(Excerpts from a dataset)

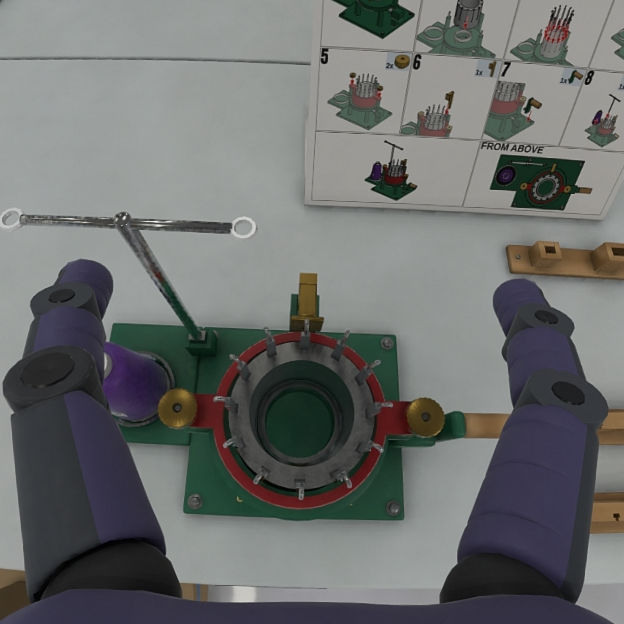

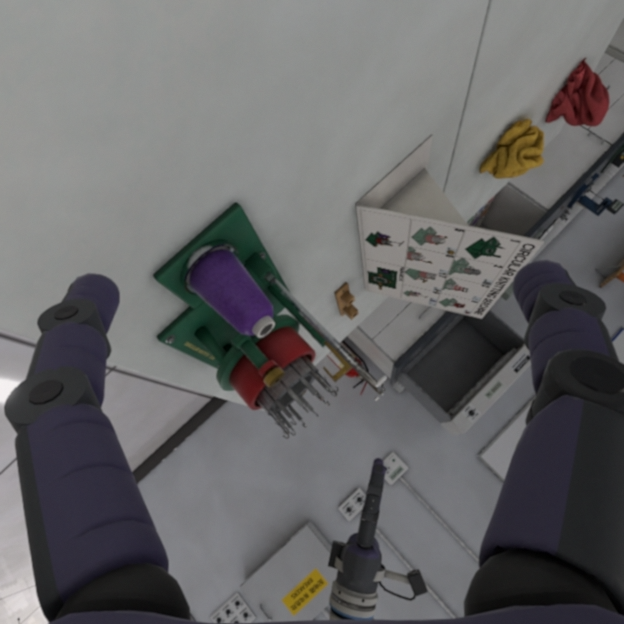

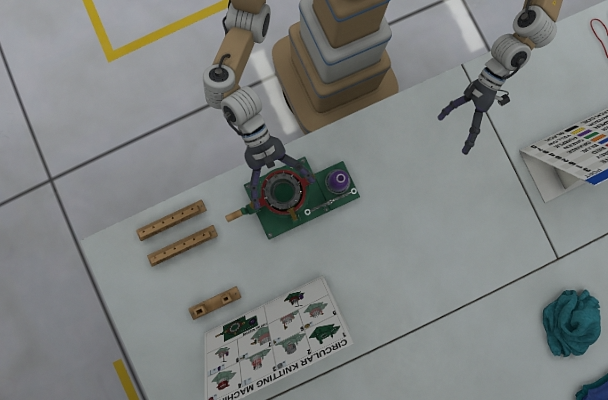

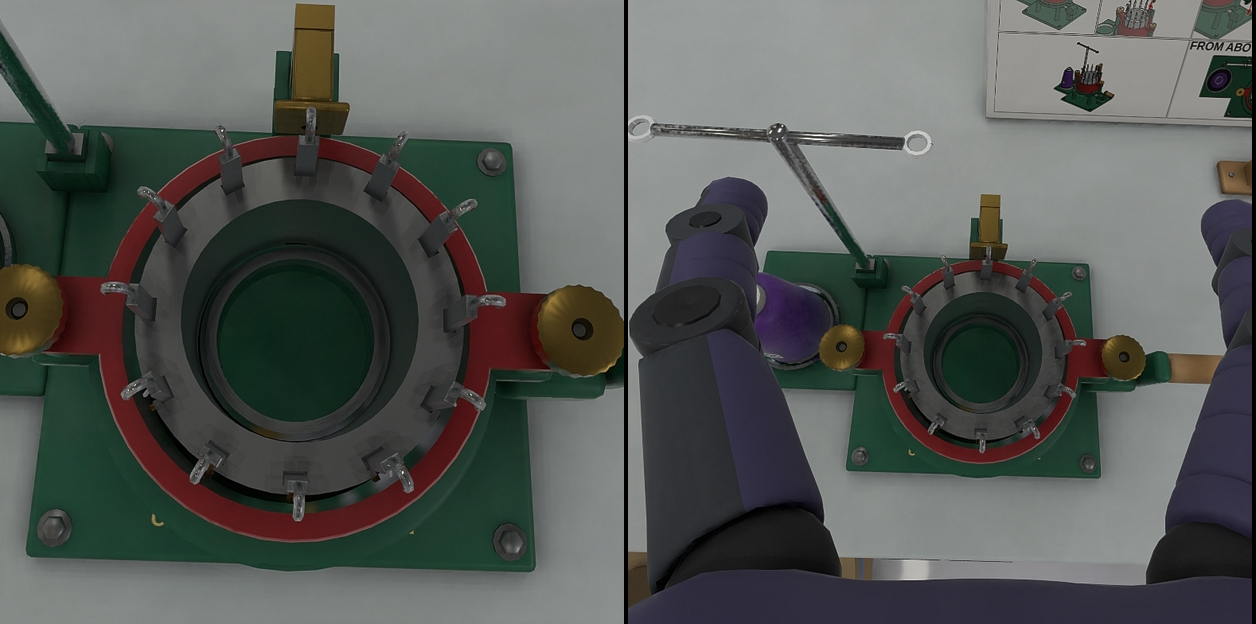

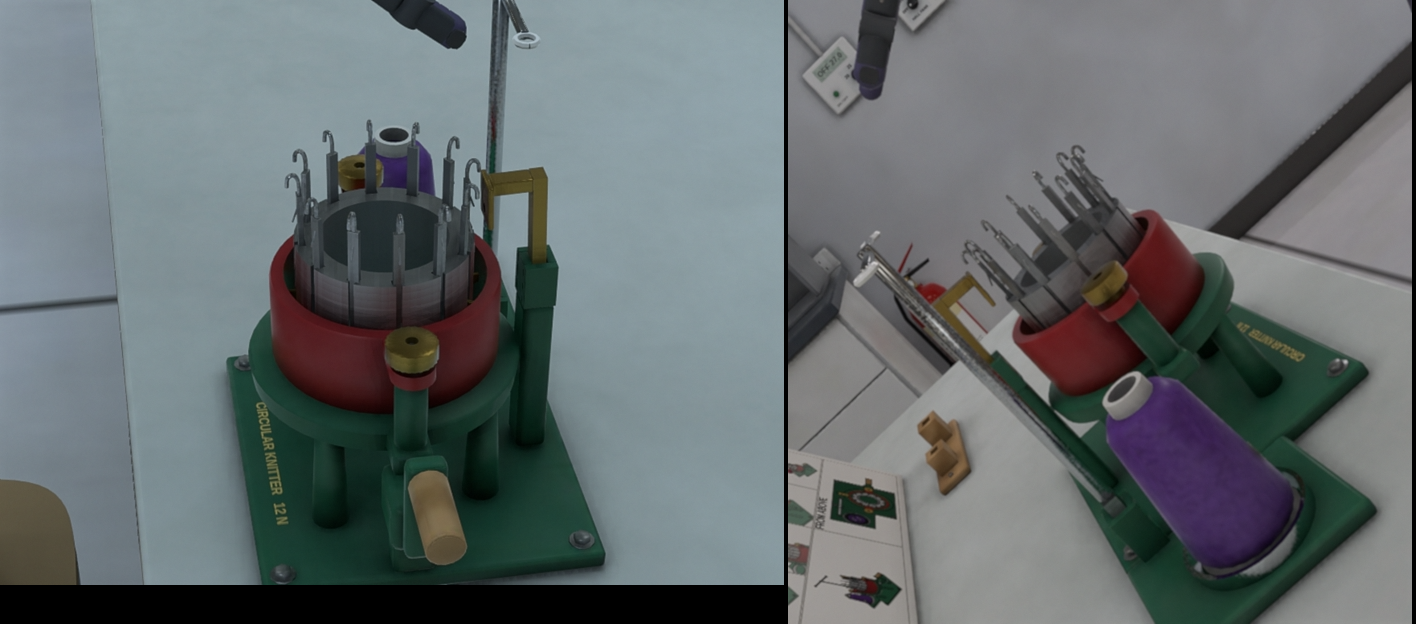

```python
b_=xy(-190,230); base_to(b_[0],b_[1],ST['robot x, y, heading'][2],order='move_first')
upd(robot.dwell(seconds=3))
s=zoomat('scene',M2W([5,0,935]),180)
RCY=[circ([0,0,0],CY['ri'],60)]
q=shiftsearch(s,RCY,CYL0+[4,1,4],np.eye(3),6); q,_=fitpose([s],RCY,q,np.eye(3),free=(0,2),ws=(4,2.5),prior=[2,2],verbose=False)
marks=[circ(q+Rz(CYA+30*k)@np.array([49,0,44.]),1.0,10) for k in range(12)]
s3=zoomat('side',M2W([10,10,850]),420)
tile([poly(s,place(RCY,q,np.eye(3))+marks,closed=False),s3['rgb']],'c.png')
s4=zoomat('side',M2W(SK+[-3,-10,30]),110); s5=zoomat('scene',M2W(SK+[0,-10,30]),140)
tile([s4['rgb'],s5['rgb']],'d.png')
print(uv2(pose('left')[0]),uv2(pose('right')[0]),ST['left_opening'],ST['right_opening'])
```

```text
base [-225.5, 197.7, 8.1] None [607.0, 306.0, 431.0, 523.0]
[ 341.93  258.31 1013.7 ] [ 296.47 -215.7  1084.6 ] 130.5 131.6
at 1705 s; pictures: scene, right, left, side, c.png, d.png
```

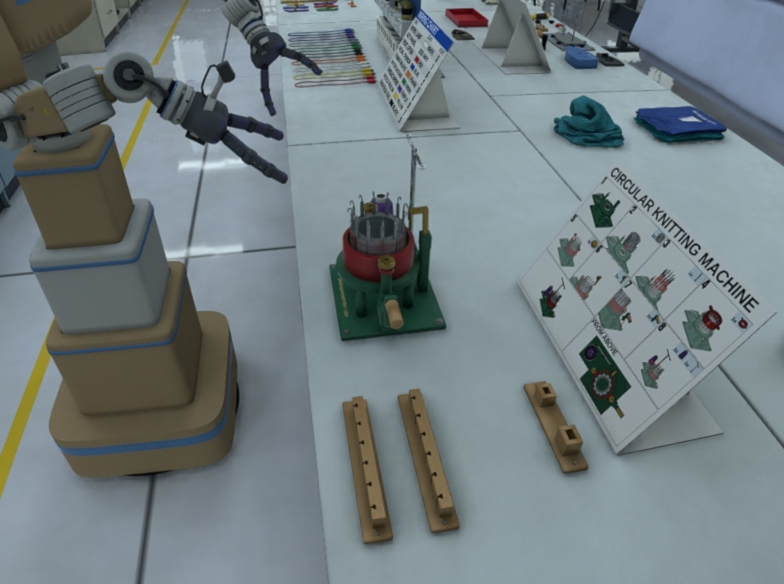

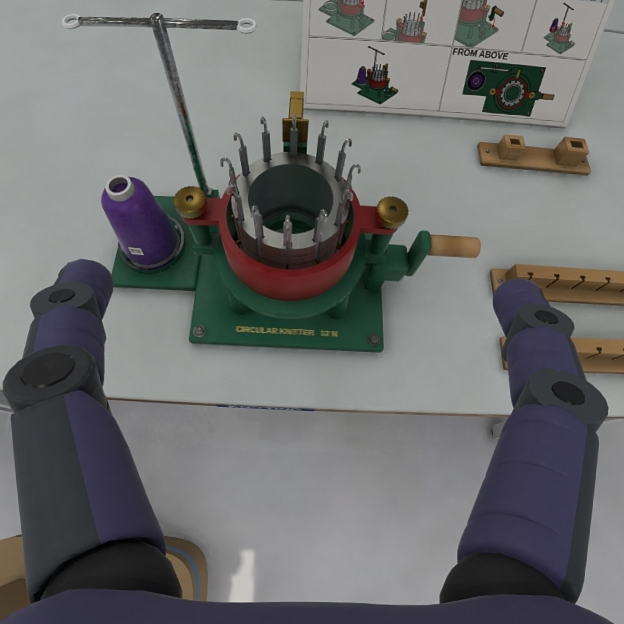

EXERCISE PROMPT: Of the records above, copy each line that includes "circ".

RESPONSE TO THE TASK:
RCY=[circ([0,0,0],CY['ri'],60)]
marks=[circ(q+Rz(CYA+30*k)@np.array([49,0,44.]),1.0,10) for k in range(12)]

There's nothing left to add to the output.